ORTADOĞU’NUN PAYLAŞIMI
Fransızlar ile yapılan gizli görüşmeler çerçevesinde imza altına alınan ve savaş sonrası – ki bu Osmanlı sonrası demek olur – Ortadoğu’nun bölüşümünü esas alan Sykes Picot Anlaşması’nın temelinde Araplara verilen bu güvence vardır. Londra’da görev yapan Arap Bürosunun titiz çalışmalardan sonra vardığı sonucu aşağıda özetlemek gerekirse:
“Türkiye’nin varlığı son bulmalı… İzmir Yunan olmalı; Antalya İtalyanca konuşmalı. Güney Toroslar ve Suriye Fransa’nın, Doğu Anadolu Ermenilerin, Filistin bizlerin, geriye ne kalıyorsa İstanbul dahil Rusların olmalı…”
1916’da Londra’nın tasarrufu bu yöndeydi. Bu arada Rus Çarlığının düşeceği ve Bolşeviklerin tek taraflı olarak savaştan çekilecekleri hesaba katılmamıştı. Bu arada Yahudilerin bölgede etkin bir rol üstlenmeye başlayacakları, Arapların zaman içinde İngilizlere başkaldıracakları da hesaba katılmamıştı. Ancak bu satırlar, Birinci Dünya Savaşı süresince Londra hükümetinin bölge ile ilgili politikalarını dile getirmesi açısından dikkate alınmalıdır.
Ortadoğu’nun tam ortasındaki Filistin ise hiçbir zaman Arap halkının öncelikleri arasında olmadı. Ne Emir Hüseyin’in oğulları Prens Faysal ile Prens Abdullah için, ne de Arap halkının geneli için bu çöl parçasının pek bir önemi yoktu. Arzu edilen bugünkü Lübnan’ı, Suriye’yi, Irak’ı, Ürdün’ü ve bu arada Filistin’i de içine alacak bir Arap İmparatorluğu kurmaktı. İngilizler ile yapılan pazarlıklar bunu gerektiriyordu. General Allenby’nin 1917 sonlarında Kudüs’e girerek buradaki Osmanlı hâkimiyetine son vermesi ile başlayan süreçte, Arap liderlerin Filistin’e sırt çevirmeye başladıklarını görmek mümkündür.
Paris’te gerçekleştirilecek 1919 barış görüşmelerinden hemen önce Prens Faysal ile Haim Weizmann arasında Akabe’de yapılan gayrı resmi buluşmada bu açık seçik ortaya çıkmıştı. Faysal, Abdullah ile kendisine Büyük Suriye’yi sağlayacak bir itiş gücü verilmesi halinde, Filistin’den vazgeçebileceklerinin sinyalini yakmıştı. Bu da, dolaylı olarak bu toprakların Yahudilere terk edilmesinde Arap liderliğinin ses çıkartmayacağı anlamına geliyordu.
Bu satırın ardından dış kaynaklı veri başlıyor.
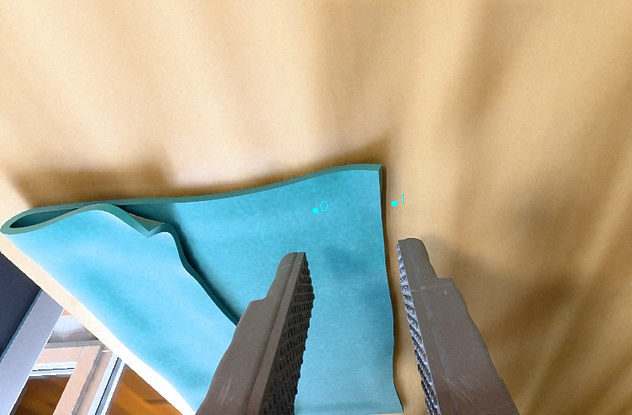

Eş deyişle, kısa zaman önce yayınlanan Balfur Deklarasyonu çerçevesinde bölgede oluşturulacak Yahudi ulusal yuvasına, kurulacak Arap İmparatorluğunun prensleri sesiz kalacaklar, en azından sert bir şekilde karşı gelmeyeceklerdi.
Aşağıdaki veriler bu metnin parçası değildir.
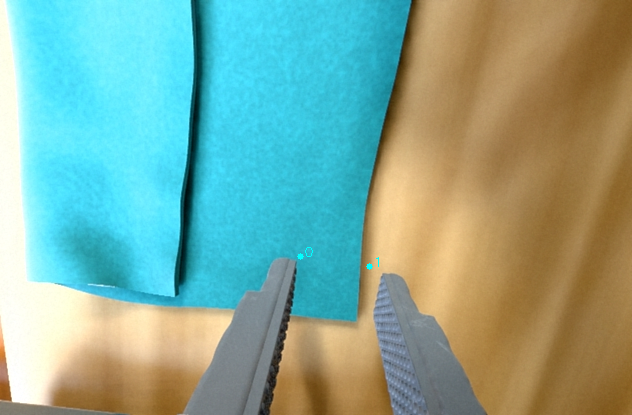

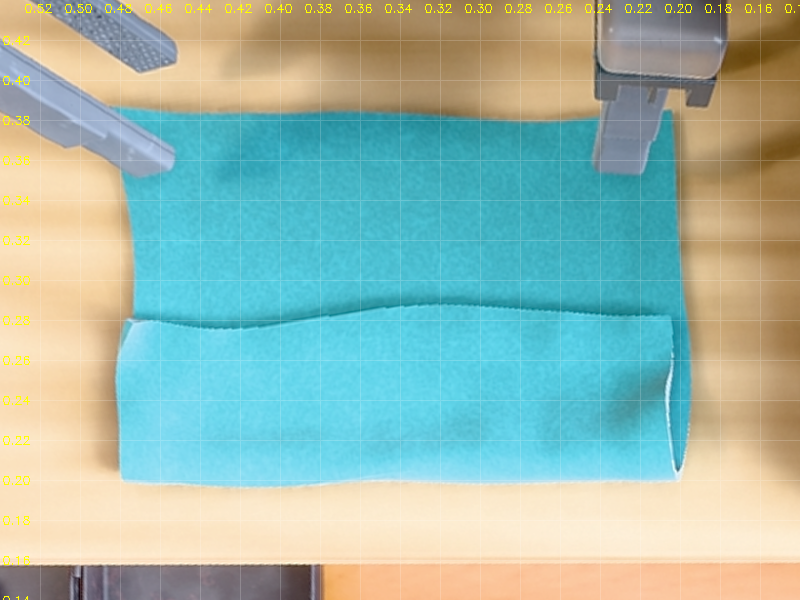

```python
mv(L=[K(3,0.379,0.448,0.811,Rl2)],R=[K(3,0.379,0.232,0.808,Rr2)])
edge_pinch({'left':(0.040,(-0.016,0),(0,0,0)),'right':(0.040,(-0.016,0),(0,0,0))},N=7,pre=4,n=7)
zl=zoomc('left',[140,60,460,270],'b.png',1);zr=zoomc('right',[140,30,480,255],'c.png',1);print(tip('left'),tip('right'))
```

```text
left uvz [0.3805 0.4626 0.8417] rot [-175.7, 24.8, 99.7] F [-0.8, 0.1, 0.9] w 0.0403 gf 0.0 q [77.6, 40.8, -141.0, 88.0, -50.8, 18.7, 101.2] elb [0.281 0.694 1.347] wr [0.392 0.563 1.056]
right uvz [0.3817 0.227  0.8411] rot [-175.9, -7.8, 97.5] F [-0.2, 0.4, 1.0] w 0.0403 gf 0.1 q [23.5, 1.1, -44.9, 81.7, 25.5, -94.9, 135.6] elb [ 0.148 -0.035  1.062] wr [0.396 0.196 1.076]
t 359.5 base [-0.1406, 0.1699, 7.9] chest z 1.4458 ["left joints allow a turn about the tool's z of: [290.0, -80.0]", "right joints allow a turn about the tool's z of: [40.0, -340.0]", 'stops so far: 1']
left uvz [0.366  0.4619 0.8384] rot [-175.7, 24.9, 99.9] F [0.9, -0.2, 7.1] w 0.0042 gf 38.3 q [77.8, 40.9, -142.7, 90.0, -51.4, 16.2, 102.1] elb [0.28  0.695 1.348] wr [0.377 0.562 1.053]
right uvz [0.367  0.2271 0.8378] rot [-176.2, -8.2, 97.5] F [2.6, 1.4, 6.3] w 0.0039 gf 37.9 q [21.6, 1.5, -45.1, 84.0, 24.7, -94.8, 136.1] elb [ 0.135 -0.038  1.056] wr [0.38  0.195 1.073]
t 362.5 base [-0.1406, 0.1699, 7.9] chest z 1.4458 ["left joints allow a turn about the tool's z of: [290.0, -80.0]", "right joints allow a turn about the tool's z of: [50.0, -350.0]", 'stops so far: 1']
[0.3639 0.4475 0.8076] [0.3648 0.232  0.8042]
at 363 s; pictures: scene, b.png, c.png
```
Faysal’ın benzer bir yaklaşımını Paris görüşmelerindeki toplantılarda da görmek mümkündür. Arabistanlı Lawrance’ın danışmanlığını yaptığı Faysal, Büyük Suriye projesine onay verilmesi için sürdürdüğü görüşmelerde – mutlaka ki dengeleri çok zorlamamak adına – Filistin topraklarını hiç ağzına almaz.
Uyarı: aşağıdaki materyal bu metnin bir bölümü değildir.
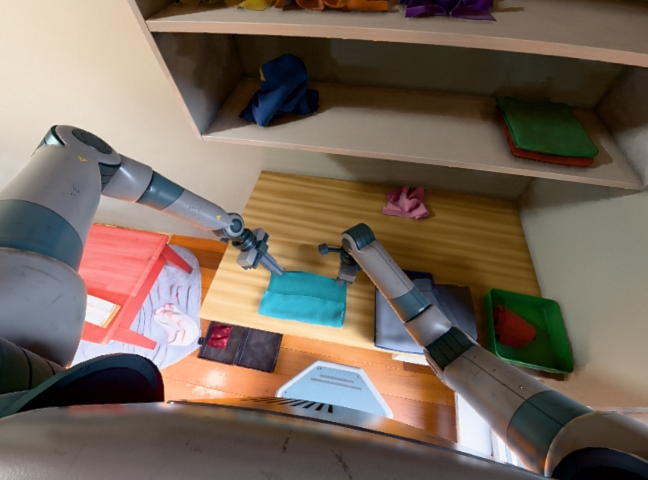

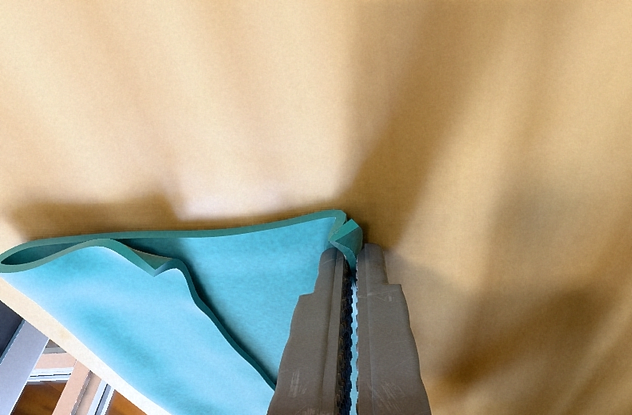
Son tahlilde, Faysal tam istediğine ulaşamaz. Suriye ve Lübnan, Sykes – Picot Anlaşması çerçevesinde Fransa’ya gider. Faysal Irak’ta kalır; Irak kralı olur. Kardeşi Abdullah’a, Ürdün Nehri’nin karşı kıyısı – Trans Jordan – verilir. O da oranın kralı olur. Filistin’in de İngiliz mandasına alınması kararı çıkar. Burada yaşayan Arap ve Yahudi toplumlarının yazgıları işte oralarda bir yerlerde kesişir.